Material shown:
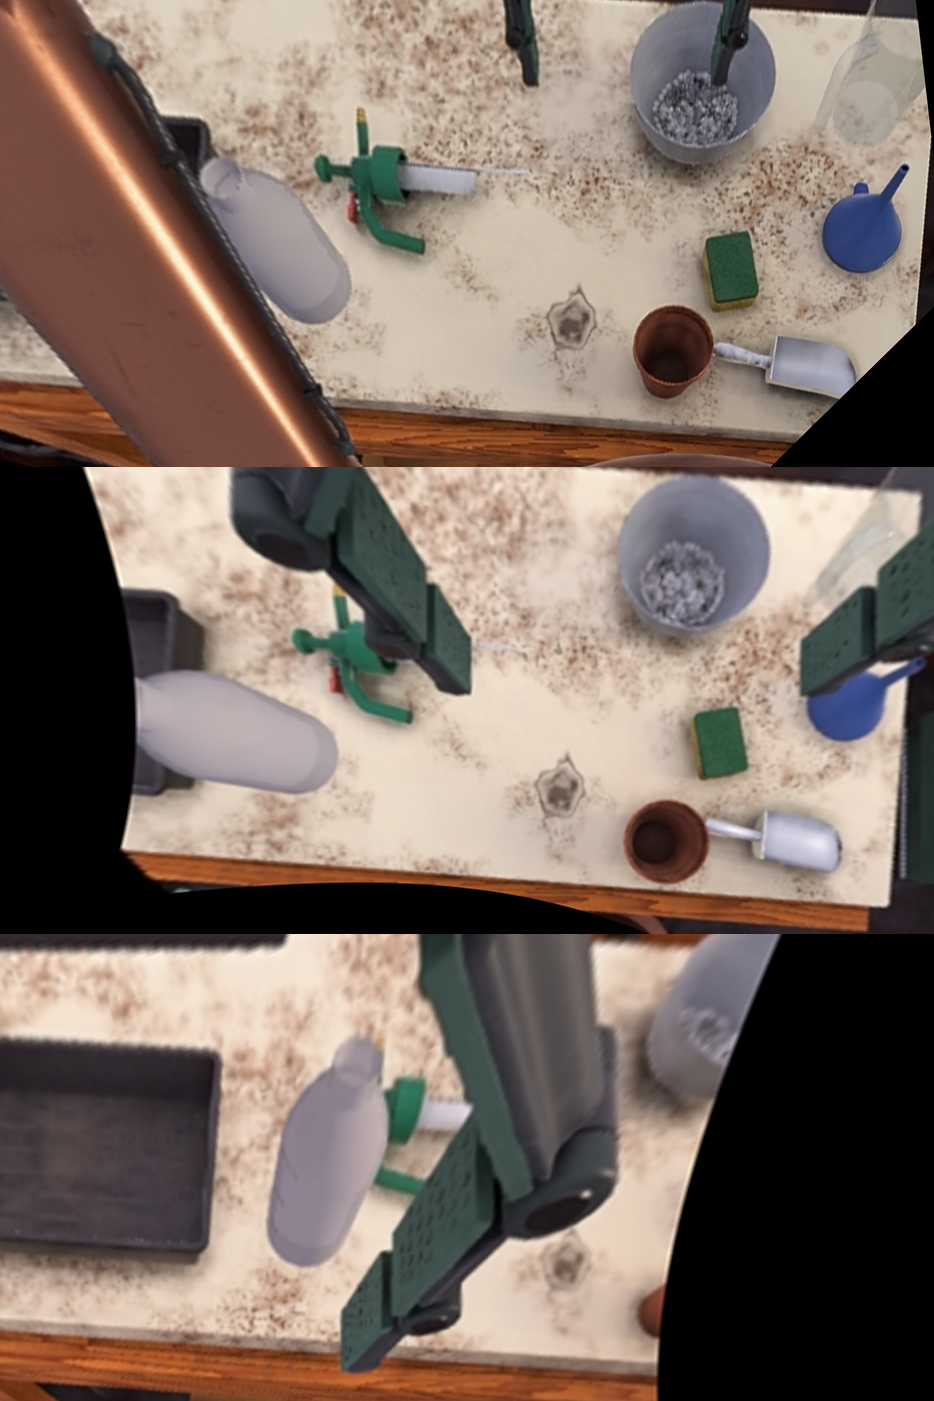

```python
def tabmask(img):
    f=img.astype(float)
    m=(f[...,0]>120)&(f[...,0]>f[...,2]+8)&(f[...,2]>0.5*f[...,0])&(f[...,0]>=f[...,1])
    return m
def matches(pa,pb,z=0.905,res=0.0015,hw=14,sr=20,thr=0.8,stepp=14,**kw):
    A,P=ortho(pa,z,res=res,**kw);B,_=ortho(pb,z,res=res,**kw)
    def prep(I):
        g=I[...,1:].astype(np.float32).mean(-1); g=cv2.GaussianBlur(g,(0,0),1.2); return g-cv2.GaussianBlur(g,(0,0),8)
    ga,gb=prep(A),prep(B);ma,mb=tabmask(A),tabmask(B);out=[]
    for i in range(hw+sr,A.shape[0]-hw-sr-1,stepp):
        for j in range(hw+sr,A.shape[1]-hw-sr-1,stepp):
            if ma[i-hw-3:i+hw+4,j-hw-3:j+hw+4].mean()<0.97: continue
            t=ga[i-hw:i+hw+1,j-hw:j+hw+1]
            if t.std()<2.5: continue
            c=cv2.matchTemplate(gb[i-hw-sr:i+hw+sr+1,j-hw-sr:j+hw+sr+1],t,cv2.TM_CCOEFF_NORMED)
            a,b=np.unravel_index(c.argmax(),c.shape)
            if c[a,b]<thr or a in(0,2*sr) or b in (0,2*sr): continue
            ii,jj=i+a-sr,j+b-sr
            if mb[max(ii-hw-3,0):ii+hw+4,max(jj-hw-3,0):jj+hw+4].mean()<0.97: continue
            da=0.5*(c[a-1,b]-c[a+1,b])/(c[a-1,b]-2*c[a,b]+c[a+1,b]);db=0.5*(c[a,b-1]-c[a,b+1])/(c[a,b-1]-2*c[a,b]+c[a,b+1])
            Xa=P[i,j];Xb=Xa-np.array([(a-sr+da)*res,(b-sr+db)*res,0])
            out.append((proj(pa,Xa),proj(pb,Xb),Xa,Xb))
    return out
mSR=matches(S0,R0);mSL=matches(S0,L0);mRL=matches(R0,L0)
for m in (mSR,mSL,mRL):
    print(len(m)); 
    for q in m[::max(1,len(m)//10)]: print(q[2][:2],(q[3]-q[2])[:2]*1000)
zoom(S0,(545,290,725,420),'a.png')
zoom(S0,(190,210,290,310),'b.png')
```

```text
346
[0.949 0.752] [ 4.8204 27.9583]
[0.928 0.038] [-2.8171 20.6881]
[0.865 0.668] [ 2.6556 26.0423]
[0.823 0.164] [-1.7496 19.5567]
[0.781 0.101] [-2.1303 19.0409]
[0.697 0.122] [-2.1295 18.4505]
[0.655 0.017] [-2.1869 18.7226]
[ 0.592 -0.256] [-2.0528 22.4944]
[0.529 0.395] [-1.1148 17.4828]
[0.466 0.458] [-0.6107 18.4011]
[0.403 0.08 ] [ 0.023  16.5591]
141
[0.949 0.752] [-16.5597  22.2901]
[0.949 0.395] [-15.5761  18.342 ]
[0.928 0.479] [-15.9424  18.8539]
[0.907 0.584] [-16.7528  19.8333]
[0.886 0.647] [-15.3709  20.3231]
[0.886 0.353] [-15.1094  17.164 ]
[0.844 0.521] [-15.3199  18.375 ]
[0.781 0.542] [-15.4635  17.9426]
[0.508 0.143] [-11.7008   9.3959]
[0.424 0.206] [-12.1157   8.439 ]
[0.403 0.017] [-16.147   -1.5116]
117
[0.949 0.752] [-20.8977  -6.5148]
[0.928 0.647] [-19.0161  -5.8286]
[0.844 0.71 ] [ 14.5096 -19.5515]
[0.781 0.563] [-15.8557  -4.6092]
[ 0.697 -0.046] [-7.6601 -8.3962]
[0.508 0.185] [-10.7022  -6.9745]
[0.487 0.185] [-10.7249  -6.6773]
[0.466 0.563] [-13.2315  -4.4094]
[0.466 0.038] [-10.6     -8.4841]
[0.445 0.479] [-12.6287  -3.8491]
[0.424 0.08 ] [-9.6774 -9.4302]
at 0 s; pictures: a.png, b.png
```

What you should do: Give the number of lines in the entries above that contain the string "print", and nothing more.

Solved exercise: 2